Early: Affirming upward sentence variance

In U.S. v. Early, No. 10-15537 (July 11, 2012), the Court affirmed a 210-month sentence on a defendant convicted of robbery of two banks using fake bombs.
The Court noted that the Guidelines range was 79-97 months. The Court nonetheless rejected a substantive reasonableness challenge to the 210-month sentence, pointing out that Early had spent much of his adult life in prison, for "multiple" offenses. The Court also noted that Early’s use of fake bombs created "terror" for tellers and customers. In addition, the sentence was below the 900-month statutory maximum for the offenses.
[Concurring, Martin, J., noted the Eleventh Circuit’s failure to exercise "similar deference" when reviewing sentences in which the district court granted a downward variance.]

Tuesday, July 03, 2012

Sochor: Not Prejudiced by Counsel's Ineffectiveness

In Sochor v. Sec. Dep’t of Corrections, No. 10-14944 (June 27, 2012), the Court affirmed the denial of habeas relief to a Florida inmate sentenced to death for a 1981 murder.
The Court found that even if Sochor’s counsel was ineffective at the penalty phase, Sochor was not prejudiced by this ineffectiveness. The Court noted that the aggravating circumstances were that Sochor chocked his victim to death with his bare hands, causing a slow and painful death. In addition, the murder was in the course of kidnaping. The aggravating circumstances so outweighed the mitigating circumstances not presented regarding Sochor’s impairment at the time of the murder, and his manic depressive personality. Moreover, the jury heard evidence at the penalty phase of Sochor’s severe beatings as a child. Consequently, there was no reasonable probability of a different outcome.

Monday, July 02, 2012

Rojas: Confirming Dorsey on FSA

In U.S. v. Rojas, No 10-14428 (July 2, 2012), the Court, having held the issue in abeyance en banc, held that in light of the Supreme Court’s recent decision in Dorsey v. U.S., the more lenient mandatory minimums of the Fair Sentencing Act apply to all defendants sentenced after August 3, 2010, when the Act took effect. The Court therefore remanded the cases for re-sentencing consistent with Dorsey.

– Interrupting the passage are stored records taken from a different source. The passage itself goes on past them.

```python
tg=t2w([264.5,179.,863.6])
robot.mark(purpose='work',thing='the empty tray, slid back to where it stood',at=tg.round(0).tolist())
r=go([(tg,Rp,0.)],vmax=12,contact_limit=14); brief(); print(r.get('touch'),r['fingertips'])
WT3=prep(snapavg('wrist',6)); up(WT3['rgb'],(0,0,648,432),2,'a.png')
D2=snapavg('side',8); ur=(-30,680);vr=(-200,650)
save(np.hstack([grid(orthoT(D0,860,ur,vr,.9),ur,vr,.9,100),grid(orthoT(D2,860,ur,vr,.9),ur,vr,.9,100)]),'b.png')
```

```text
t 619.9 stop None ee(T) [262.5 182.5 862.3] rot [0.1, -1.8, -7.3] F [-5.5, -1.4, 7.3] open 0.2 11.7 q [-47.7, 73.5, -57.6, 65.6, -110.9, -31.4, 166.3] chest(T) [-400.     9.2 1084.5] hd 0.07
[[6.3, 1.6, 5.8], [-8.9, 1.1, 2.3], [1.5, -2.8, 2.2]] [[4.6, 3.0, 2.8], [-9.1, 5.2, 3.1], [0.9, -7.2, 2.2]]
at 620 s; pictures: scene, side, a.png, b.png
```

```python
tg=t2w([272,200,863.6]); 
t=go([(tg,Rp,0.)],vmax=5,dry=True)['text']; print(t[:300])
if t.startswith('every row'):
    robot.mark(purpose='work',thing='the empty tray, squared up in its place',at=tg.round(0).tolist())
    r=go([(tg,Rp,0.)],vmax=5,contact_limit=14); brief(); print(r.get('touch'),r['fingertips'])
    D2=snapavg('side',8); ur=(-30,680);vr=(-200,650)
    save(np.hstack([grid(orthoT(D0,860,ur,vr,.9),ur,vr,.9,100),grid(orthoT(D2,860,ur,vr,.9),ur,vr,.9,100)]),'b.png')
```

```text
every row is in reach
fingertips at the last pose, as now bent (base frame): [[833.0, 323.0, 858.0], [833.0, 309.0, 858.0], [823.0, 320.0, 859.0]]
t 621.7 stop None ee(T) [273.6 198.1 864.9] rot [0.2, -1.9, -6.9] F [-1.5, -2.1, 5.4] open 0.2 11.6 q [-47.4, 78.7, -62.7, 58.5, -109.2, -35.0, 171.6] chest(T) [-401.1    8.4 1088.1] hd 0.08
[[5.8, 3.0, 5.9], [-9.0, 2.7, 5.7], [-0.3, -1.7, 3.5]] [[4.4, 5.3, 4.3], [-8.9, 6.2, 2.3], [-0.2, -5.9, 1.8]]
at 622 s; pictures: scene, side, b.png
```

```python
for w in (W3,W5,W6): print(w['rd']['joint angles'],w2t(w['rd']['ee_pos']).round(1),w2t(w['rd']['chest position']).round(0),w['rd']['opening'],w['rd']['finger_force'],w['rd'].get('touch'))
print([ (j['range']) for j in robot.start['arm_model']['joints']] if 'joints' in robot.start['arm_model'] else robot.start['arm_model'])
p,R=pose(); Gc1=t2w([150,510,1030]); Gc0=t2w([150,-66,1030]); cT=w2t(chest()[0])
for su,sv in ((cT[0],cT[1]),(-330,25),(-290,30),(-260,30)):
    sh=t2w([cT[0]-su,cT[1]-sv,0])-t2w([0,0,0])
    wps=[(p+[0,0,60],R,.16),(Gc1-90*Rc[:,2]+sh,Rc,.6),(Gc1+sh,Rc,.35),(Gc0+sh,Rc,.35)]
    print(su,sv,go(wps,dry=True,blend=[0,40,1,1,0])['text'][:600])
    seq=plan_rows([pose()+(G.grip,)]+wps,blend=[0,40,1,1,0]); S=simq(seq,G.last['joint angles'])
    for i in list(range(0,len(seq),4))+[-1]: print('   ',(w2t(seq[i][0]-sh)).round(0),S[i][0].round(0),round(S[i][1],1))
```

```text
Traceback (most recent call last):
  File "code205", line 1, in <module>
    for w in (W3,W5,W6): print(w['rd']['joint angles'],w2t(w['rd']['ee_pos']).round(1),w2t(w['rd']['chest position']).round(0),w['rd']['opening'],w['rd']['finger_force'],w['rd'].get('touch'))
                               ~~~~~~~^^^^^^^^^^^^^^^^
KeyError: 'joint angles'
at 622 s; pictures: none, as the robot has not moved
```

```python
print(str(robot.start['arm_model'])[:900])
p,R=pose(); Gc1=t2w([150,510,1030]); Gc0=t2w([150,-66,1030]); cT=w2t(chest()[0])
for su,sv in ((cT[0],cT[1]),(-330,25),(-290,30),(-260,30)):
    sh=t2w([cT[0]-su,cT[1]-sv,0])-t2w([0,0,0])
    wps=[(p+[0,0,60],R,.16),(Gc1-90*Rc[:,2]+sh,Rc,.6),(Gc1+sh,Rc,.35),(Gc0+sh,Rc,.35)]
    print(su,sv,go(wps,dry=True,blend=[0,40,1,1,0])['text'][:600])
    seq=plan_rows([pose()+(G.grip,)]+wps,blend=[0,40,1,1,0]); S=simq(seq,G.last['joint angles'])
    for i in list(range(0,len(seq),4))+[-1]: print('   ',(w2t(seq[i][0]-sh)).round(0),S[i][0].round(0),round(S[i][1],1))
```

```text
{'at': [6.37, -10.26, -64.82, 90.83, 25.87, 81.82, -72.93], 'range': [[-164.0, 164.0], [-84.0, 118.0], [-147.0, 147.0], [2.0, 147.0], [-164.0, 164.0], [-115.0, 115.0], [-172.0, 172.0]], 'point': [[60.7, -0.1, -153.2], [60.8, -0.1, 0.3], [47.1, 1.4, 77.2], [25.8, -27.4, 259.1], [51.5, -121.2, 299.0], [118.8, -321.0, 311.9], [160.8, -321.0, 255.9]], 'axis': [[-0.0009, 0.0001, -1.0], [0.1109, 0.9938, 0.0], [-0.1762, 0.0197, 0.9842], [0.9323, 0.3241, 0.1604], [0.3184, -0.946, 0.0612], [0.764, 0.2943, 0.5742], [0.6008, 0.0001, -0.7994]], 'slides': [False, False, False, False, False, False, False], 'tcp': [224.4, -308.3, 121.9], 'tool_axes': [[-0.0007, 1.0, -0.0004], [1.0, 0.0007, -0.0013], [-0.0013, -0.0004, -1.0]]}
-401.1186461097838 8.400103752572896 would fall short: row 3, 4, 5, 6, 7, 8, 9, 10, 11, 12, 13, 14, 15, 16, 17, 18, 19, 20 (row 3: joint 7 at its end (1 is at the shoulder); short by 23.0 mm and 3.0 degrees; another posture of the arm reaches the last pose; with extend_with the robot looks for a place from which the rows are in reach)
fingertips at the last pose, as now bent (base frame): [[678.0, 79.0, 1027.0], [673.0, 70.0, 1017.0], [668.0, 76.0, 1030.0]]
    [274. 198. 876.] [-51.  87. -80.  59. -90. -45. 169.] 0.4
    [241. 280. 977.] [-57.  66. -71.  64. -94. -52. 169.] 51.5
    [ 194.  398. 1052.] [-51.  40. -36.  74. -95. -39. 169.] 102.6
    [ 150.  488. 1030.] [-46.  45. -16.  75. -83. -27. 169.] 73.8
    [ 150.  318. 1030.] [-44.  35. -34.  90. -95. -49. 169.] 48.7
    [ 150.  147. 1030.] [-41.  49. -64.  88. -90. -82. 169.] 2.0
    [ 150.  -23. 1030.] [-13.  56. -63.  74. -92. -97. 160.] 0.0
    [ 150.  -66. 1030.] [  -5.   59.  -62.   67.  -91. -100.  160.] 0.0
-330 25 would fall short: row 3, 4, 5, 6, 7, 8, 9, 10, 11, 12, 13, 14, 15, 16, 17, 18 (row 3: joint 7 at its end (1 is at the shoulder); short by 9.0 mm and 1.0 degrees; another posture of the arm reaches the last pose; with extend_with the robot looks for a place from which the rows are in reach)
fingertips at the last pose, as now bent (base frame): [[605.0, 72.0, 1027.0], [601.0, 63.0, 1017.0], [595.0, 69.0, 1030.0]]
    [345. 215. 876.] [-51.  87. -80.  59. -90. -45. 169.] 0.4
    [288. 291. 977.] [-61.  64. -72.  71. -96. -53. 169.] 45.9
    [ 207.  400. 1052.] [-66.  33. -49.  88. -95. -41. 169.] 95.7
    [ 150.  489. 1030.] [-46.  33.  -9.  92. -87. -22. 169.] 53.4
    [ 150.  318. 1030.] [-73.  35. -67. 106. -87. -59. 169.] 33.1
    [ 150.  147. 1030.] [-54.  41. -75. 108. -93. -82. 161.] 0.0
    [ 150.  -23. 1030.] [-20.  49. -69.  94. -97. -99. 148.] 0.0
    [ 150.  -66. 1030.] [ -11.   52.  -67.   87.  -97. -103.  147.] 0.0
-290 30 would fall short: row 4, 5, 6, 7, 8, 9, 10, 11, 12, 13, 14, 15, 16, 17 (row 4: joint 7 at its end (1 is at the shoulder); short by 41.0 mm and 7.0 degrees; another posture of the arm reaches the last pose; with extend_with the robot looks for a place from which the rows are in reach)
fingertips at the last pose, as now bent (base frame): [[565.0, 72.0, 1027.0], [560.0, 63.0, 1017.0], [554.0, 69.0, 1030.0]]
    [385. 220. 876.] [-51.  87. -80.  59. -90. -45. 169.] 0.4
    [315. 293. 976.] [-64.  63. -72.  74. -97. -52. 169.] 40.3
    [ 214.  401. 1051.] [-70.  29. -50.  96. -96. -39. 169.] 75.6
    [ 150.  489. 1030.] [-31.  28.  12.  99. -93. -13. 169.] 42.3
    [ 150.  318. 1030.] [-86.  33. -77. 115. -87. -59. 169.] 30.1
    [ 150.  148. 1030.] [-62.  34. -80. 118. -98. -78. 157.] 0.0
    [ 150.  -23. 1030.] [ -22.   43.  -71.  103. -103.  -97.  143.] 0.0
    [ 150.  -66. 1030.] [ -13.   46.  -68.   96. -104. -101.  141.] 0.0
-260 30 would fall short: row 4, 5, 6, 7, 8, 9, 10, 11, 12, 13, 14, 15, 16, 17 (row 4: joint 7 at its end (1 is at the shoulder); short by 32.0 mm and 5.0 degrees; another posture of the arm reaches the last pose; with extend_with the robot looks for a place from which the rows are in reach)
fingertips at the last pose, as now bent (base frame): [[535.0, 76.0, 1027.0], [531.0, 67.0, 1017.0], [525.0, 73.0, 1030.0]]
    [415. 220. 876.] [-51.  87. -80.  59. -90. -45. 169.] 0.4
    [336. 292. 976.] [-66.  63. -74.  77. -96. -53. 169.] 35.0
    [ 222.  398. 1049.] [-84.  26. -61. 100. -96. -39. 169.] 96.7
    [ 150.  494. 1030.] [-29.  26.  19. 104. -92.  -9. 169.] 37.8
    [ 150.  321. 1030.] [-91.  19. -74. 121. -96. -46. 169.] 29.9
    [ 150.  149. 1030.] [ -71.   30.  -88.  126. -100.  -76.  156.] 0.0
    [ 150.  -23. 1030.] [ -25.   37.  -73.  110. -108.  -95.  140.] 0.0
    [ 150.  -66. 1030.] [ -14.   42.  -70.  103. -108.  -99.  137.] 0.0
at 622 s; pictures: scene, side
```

Daniels: Government need not show defendant knew age of minor prostitute

In U.S. v. Daniels, No. 10-14974 (July 2, 2012),
the Court affirmed the convictions and sentence of a defendant convicted of inducing a minor to engage in prostitution in violation of 18 U.S.C. § 2422(b) and transporting an individual in interstate commerce with the intent that she engage in prostitution, in violation of 18 U.S.C. § 2421-22.
The Court rejected the argument that the mere fact that a person came to work for the defendant as a prostitute did not suffice to show that he “induced” prostitution for purposes of § 2422(b). The Court noted that induce merely means to cause.
On an issue of first impression, the Court held that the jury need not be instructed that, in order to establish a § 2422(b) violation, the government must prove that a defendant knew that a victim had not attained the age of 18 . The Court adopted Justice Alito’s view in his concurring opinion in Flores-Figueroa v. U.S., that context determines whether a mens rea applies to an element of the offense, and the view of six circuits that had addressed the issue. The context here was Congress's protection of minors. “A defendant such as Daniels who lures and encourages children into these activities does so at this own peril, regardless of what the victim says [about her age] or how she appears.”
Turning to sentencing, the Court rejected the argument that it was unreasonable to run Daniels’ sentences consecutive to an undischarged term of 420 months imprisonment for another sentence in Michigan. The Court noted that the conduct in Michigan was not part of the relevant conduct for the latest offense, and the district court therefore acted within its discretion in imposing a consecutive 78-month sentence. The Court also affirmed the imposition of a 25-year term of supervised release.